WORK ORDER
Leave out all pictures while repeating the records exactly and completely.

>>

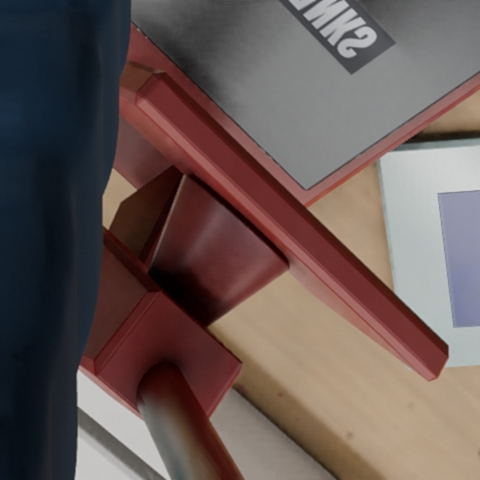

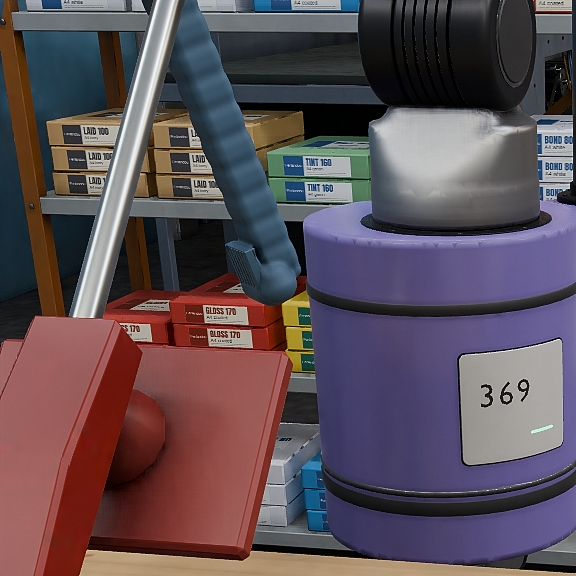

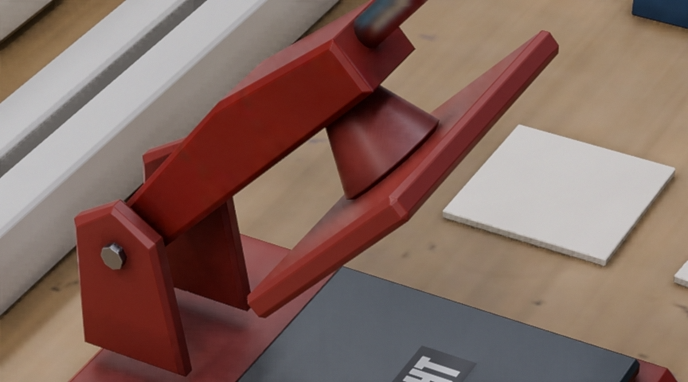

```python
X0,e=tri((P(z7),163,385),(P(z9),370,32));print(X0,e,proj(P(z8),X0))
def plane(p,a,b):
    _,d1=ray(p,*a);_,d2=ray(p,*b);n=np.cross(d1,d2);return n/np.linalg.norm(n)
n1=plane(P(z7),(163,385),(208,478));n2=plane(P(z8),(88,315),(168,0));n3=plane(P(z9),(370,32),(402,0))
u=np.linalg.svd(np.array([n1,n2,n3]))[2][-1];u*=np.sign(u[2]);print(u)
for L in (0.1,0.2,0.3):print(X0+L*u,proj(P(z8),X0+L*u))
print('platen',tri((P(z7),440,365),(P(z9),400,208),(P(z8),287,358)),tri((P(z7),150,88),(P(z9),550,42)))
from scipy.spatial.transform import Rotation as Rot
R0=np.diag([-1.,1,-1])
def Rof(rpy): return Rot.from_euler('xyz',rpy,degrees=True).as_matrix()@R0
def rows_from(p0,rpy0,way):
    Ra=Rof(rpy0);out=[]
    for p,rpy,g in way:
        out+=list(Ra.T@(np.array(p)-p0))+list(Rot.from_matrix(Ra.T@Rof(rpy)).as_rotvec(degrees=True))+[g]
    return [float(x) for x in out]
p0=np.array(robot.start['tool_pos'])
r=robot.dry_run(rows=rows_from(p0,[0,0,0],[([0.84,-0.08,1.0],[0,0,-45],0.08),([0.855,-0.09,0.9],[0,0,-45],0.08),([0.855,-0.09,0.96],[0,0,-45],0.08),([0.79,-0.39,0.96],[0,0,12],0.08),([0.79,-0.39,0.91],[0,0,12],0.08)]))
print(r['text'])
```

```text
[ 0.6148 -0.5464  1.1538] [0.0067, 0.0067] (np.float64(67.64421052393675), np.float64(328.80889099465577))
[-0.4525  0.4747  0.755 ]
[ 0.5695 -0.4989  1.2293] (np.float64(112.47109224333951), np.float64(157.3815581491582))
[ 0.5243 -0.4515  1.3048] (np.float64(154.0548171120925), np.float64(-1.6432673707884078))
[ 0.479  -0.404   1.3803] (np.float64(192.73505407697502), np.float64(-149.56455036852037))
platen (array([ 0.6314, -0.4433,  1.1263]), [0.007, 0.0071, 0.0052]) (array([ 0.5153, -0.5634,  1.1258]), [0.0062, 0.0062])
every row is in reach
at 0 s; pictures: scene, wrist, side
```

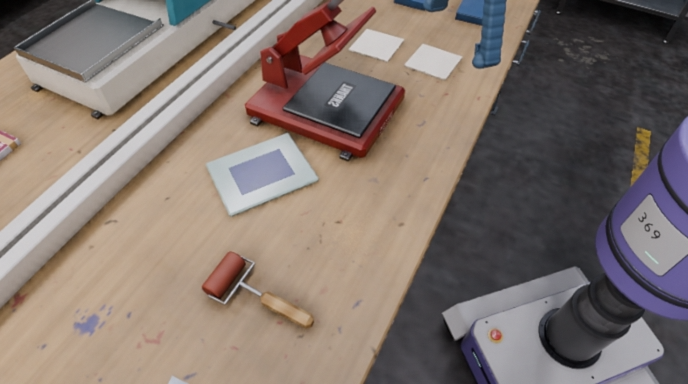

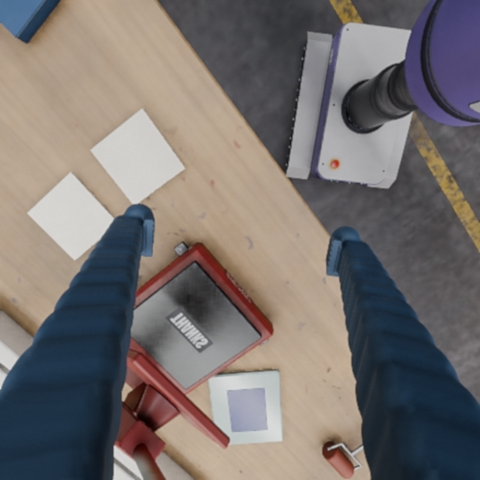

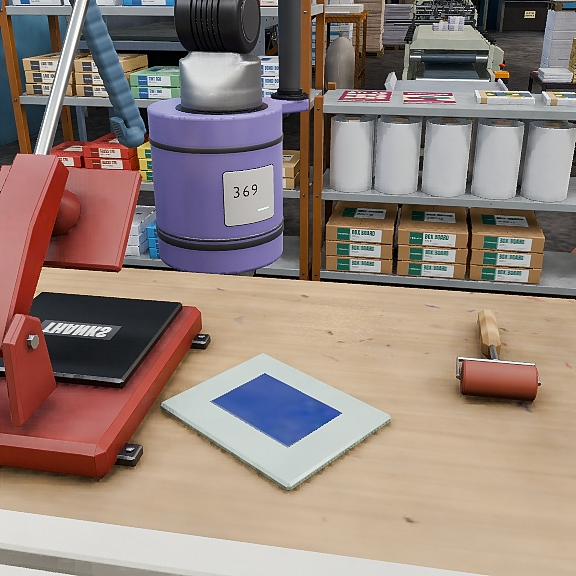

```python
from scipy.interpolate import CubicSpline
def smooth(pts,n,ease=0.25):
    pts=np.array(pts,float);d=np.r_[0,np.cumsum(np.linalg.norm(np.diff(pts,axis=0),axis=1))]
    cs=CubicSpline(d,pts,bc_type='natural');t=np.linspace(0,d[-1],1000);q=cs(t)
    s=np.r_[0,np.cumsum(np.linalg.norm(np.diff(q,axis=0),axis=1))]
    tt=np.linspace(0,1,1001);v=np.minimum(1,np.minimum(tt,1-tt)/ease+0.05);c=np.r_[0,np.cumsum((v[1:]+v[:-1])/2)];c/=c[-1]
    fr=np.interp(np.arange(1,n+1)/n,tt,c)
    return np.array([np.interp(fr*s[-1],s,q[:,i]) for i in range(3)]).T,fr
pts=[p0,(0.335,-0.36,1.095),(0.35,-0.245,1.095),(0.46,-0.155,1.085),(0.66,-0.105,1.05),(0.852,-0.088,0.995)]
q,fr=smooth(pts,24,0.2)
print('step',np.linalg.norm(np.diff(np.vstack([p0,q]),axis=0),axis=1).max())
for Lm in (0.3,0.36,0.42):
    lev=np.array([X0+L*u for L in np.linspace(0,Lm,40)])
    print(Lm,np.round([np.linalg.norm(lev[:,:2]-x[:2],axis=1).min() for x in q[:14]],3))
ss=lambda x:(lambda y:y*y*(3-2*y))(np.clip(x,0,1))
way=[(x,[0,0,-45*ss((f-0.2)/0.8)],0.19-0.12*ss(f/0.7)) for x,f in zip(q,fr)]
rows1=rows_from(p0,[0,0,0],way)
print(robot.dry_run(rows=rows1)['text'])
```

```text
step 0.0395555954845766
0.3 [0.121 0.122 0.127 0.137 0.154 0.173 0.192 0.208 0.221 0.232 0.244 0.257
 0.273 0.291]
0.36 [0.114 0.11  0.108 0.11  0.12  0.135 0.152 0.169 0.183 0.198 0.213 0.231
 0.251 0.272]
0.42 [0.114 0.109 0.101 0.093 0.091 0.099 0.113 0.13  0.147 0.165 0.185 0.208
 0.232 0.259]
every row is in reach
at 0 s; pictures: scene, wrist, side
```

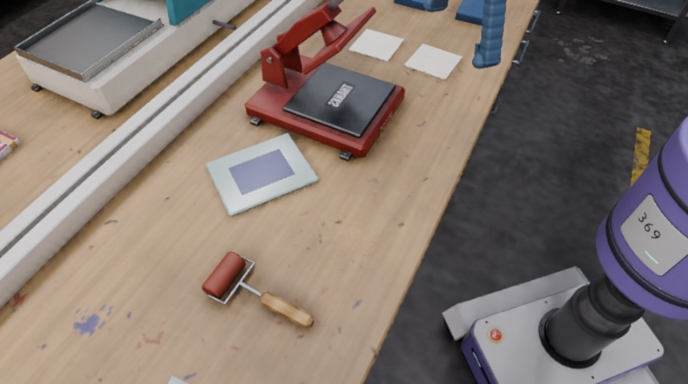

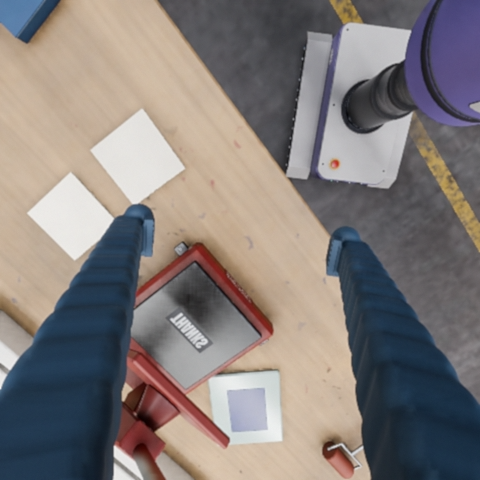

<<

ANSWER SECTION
```python
X0,e=tri((P(z7),163,385),(P(z9),370,32));print(X0,e,proj(P(z8),X0))
def plane(p,a,b):
    _,d1=ray(p,*a);_,d2=ray(p,*b);n=np.cross(d1,d2);return n/np.linalg.norm(n)
n1=plane(P(z7),(163,385),(208,478));n2=plane(P(z8),(88,315),(168,0));n3=plane(P(z9),(370,32),(402,0))
u=np.linalg.svd(np.array([n1,n2,n3]))[2][-1];u*=np.sign(u[2]);print(u)
for L in (0.1,0.2,0.3):print(X0+L*u,proj(P(z8),X0+L*u))
print('platen',tri((P(z7),440,365),(P(z9),400,208),(P(z8),287,358)),tri((P(z7),150,88),(P(z9),550,42)))
from scipy.spatial.transform import Rotation as Rot
R0=np.diag([-1.,1,-1])
def Rof(rpy): return Rot.from_euler('xyz',rpy,degrees=True).as_matrix()@R0
def rows_from(p0,rpy0,way):
    Ra=Rof(rpy0);out=[]
    for p,rpy,g in way:
        out+=list(Ra.T@(np.array(p)-p0))+list(Rot.from_matrix(Ra.T@Rof(rpy)).as_rotvec(degrees=True))+[g]
    return [float(x) for x in out]
p0=np.array(robot.start['tool_pos'])
r=robot.dry_run(rows=rows_from(p0,[0,0,0],[([0.84,-0.08,1.0],[0,0,-45],0.08),([0.855,-0.09,0.9],[0,0,-45],0.08),([0.855,-0.09,0.96],[0,0,-45],0.08),([0.79,-0.39,0.96],[0,0,12],0.08),([0.79,-0.39,0.91],[0,0,12],0.08)]))
print(r['text'])
```

```text
[ 0.6148 -0.5464  1.1538] [0.0067, 0.0067] (np.float64(67.64421052393675), np.float64(328.80889099465577))
[-0.4525  0.4747  0.755 ]
[ 0.5695 -0.4989  1.2293] (np.float64(112.47109224333951), np.float64(157.3815581491582))
[ 0.5243 -0.4515  1.3048] (np.float64(154.0548171120925), np.float64(-1.6432673707884078))
[ 0.479  -0.404   1.3803] (np.float64(192.73505407697502), np.float64(-149.56455036852037))
platen (array([ 0.6314, -0.4433,  1.1263]), [0.007, 0.0071, 0.0052]) (array([ 0.5153, -0.5634,  1.1258]), [0.0062, 0.0062])
every row is in reach
at 0 s; pictures: scene, wrist, side
```




```python
from scipy.interpolate import CubicSpline
def smooth(pts,n,ease=0.25):
    pts=np.array(pts,float);d=np.r_[0,np.cumsum(np.linalg.norm(np.diff(pts,axis=0),axis=1))]
    cs=CubicSpline(d,pts,bc_type='natural');t=np.linspace(0,d[-1],1000);q=cs(t)
    s=np.r_[0,np.cumsum(np.linalg.norm(np.diff(q,axis=0),axis=1))]
    tt=np.linspace(0,1,1001);v=np.minimum(1,np.minimum(tt,1-tt)/ease+0.05);c=np.r_[0,np.cumsum((v[1:]+v[:-1])/2)];c/=c[-1]
    fr=np.interp(np.arange(1,n+1)/n,tt,c)
    return np.array([np.interp(fr*s[-1],s,q[:,i]) for i in range(3)]).T,fr
pts=[p0,(0.335,-0.36,1.095),(0.35,-0.245,1.095),(0.46,-0.155,1.085),(0.66,-0.105,1.05),(0.852,-0.088,0.995)]
q,fr=smooth(pts,24,0.2)
print('step',np.linalg.norm(np.diff(np.vstack([p0,q]),axis=0),axis=1).max())
for Lm in (0.3,0.36,0.42):
    lev=np.array([X0+L*u for L in np.linspace(0,Lm,40)])
    print(Lm,np.round([np.linalg.norm(lev[:,:2]-x[:2],axis=1).min() for x in q[:14]],3))
ss=lambda x:(lambda y:y*y*(3-2*y))(np.clip(x,0,1))
way=[(x,[0,0,-45*ss((f-0.2)/0.8)],0.19-0.12*ss(f/0.7)) for x,f in zip(q,fr)]
rows1=rows_from(p0,[0,0,0],way)
print(robot.dry_run(rows=rows1)['text'])
```

```text
step 0.0395555954845766
0.3 [0.121 0.122 0.127 0.137 0.154 0.173 0.192 0.208 0.221 0.232 0.244 0.257
 0.273 0.291]
0.36 [0.114 0.11  0.108 0.11  0.12  0.135 0.152 0.169 0.183 0.198 0.213 0.231
 0.251 0.272]
0.42 [0.114 0.109 0.101 0.093 0.091 0.099 0.113 0.13  0.147 0.165 0.185 0.208
 0.232 0.259]
every row is in reach
at 0 s; pictures: scene, wrist, side
```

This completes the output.